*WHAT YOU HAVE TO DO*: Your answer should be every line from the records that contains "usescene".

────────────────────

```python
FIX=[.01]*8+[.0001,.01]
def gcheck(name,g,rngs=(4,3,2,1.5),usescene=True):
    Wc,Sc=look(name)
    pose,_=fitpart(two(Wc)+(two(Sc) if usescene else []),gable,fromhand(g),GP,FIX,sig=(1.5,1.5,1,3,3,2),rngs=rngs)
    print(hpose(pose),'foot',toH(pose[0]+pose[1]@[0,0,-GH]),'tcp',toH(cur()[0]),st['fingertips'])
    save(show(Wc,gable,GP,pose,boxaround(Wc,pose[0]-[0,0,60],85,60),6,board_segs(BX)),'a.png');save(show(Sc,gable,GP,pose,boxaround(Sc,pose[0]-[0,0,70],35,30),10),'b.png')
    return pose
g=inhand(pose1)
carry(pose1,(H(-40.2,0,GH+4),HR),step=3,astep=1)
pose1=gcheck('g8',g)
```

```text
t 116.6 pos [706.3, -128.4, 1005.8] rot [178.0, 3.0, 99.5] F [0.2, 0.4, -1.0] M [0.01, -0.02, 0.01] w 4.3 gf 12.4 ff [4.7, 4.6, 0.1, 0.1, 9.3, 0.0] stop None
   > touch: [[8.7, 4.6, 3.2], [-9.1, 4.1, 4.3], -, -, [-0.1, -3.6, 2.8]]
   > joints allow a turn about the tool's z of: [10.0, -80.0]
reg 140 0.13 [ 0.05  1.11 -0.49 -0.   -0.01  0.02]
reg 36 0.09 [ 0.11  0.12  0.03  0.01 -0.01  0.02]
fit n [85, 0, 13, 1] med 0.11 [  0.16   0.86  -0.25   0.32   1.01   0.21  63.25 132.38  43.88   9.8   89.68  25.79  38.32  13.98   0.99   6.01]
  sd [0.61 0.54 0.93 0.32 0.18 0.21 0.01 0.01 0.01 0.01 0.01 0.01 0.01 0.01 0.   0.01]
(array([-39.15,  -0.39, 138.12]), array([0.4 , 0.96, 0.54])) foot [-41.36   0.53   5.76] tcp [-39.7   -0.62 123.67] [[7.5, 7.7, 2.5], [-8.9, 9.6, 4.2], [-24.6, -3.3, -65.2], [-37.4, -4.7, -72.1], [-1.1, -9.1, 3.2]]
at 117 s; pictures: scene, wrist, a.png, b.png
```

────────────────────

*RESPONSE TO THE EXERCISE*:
def gcheck(name,g,rngs=(4,3,2,1.5),usescene=True):
    pose,_=fitpart(two(Wc)+(two(Sc) if usescene else []),gable,fromhand(g),GP,FIX,sig=(1.5,1.5,1,3,3,2),rngs=rngs)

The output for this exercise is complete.